Beyond the hundredth kill, the difficulty rose mercilessly. For every additional ten kills, the Druidic Order dispatched another elite scout, until the count reached one hundred and forty. At that point, Ryan would be facing a squad of five elites, each supported by five common scouts.
At one hundred and fifty kills, the challenge turned nightmarish. Only a single pursuer appeared, but it wasn't just any pursuer—it was a level twenty-five boss with more than sixty thousand health, brutal attack power, and skills designed to crush players outright. Against something like that, no one of Ryan's tier could hope to last. Which was why he had already set his limit: one hundred and forty kills. That was the ceiling. Push beyond it, and he'd be walking into a death sentence.
Preparation mattered just as much as raw strength. Anyone taking this quest had to think through every retreat in advance. Moving across the map wasn't just about finding the best pockets of potential victims; it was about ensuring there was always a way out when the Order's scouts appeared, or worse, when hostile players joined in.
In time, enough reckless players had tested the quest that an unofficial "ultimate map" circulated. It detailed kill zones, escape routes, and safe rotations for anyone daring to attempt the challenge. Ryan wasn't ashamed to admit that he leaned on this work of trial and error—it gave him a framework to push his own limits further.
After racking up forty-nine kills, he didn't linger at the Eastern Summoning Array. He cut straight toward a narrow valley near Verdant Spire, where level twenty-four monsters roamed. It was risky being so close to the Order's center of power, but few players dared quest there, making it the perfect ambush ground. His next target—a minotaur shaman—fell quickly, and with its death, the first wave of pursuers triggered.
The scout who appeared was laughably weak, no tougher than the local monsters. Ryan cut him down with ease before retreating deeper into the valley. A minute later, the shaman respawned at the spot of his death, clearly bewildered. At first he thought he had simply been unlucky, struck down by someone who looked human but might have been another monster. But when he saw more and more scouts from Verdant Spire materializing around him, suspicion dawned.

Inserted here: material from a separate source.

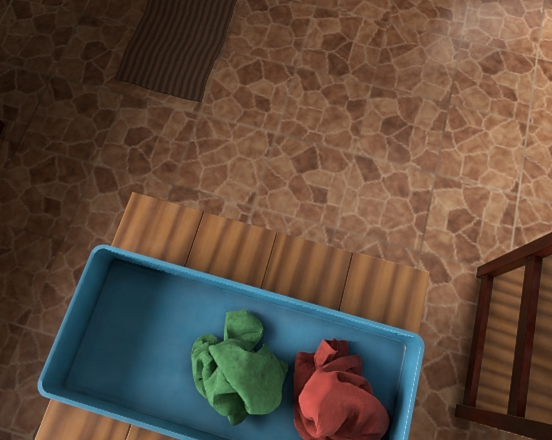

He reported it immediately to his guild channel. The minotaur belonged to a small guild, and at first his claims were brushed off. But when he pointed out that he hadn't lost anything beyond a corpse run, others began to listen. Soon another guildmate chimed in with the same complaint, and before long the Dark Horde's regional channel across the Arid Plains lit up with chatter.
Some players recognized what was happening but kept their mouths shut, not wanting to jeopardize their own runs of the quest. But a few connected the dots. Whoever this mysterious killer was, he wasn't one of their own. He had to be from the Alliance of Light.
Ryan pressed on, building his kill count with precision. By the time he reached one hundred and ten, an hour and a half had slipped by. Only thirty minutes remained before the quest would end, and the pressure mounted. Could he reach his target before time ran out?
Word of his spree was already spreading. Some of the slain minotaurs, tipped off by careless chatter, realized exactly who was cutting them down. They began tracking the rumors, piecing together his movements, and steadily tightening their pursuit.
Finally, with a hundred and forty kills under his belt, Ryan found himself at the farthest, most dangerous edge of the Arid Plains. No ordinary players ventured here. The weakest monsters were level twenty-nine Toxic Slimes—creatures strong enough to devour anyone unprepared.
And time was running out. Six minutes remained until the quest ended.
Across the wasteland, a group of Druidic scouts locked eyes on him. Ten of them in total, their cloaks whipping in the wind as they advanced with grim precision.